You can make this Strawberry Lassi with Greek yogurt or homemade curd for added creaminess. Think of it as a lighter, probiotic version of a popular strawberry smoothie that you can enjoy as a snack or serve as a refreshing dessert after a meal.

Why To Make It?

Refreshing Treat: Perfect for hot summer days, Strawberry Lassi is a cooling drink that hydrates and revitalizes. Nutrient-Rich: Made with fresh strawberries and yogurt, it provides essential vitamins, minerals, and probiotics, supporting gut health. Quick and Easy: With minimal ingredients and preparation time, you can whip up this delightful drink in just a few minutes.
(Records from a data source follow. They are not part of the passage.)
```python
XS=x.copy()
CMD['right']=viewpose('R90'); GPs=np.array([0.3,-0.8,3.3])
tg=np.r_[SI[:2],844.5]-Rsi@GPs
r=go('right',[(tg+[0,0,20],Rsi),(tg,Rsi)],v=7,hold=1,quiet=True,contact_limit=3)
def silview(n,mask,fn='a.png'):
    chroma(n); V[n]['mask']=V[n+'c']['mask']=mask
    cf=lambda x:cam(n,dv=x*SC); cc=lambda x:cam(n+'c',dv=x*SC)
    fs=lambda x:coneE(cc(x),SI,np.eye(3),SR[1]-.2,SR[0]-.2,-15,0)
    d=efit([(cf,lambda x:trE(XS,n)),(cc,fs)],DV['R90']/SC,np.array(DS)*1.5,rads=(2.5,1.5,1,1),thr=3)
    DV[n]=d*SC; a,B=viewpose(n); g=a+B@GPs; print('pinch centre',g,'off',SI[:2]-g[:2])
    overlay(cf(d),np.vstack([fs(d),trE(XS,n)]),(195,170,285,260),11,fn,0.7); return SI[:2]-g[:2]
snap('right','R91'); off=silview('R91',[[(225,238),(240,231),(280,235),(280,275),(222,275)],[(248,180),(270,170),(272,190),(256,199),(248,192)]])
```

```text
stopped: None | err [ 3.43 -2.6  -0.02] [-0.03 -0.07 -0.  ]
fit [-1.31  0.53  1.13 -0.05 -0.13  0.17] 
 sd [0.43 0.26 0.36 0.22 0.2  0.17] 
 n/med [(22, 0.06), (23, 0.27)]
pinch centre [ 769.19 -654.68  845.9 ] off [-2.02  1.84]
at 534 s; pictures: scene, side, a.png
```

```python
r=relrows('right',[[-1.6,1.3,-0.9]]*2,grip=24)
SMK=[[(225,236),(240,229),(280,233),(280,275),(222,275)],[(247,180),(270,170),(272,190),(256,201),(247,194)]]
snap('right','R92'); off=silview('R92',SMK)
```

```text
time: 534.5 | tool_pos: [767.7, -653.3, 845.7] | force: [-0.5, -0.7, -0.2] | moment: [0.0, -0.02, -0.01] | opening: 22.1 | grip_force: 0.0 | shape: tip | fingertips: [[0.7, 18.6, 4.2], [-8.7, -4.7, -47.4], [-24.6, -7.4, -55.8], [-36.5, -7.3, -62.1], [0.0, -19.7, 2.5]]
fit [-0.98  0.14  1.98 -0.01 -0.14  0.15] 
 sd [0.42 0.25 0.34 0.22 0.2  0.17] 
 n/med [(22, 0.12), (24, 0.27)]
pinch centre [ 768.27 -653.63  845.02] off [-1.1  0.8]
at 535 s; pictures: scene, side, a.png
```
Probiotic Benefits: The yogurt base contributes beneficial probiotics, promoting digestive health and overall well-being. Kid-Friendly: Strawberry Lassi is a hit with children, making it an excellent way to include healthy ingredients in their diet.

Ingredients

Strawberries: Fresh strawberries taste good in this recipe however if fresh strawberries are not available you can use frozen strawberries in this recipe.  Yogurt: It is the base ingredient of the drink. You can use plain yogurt or greek yogurt or homemade curd. You can use either homemade or store bought yogurt. If you want to make a vegan version you can use vegan yogurt like cashew yogurt or almond yogurt to make this lassi vegan. Sweetener: I use sugar to sweeten strawberry lassi. You can use stevia or any other sugar substitute. If you like you can use natural sugars like honey, agave or maple syrup.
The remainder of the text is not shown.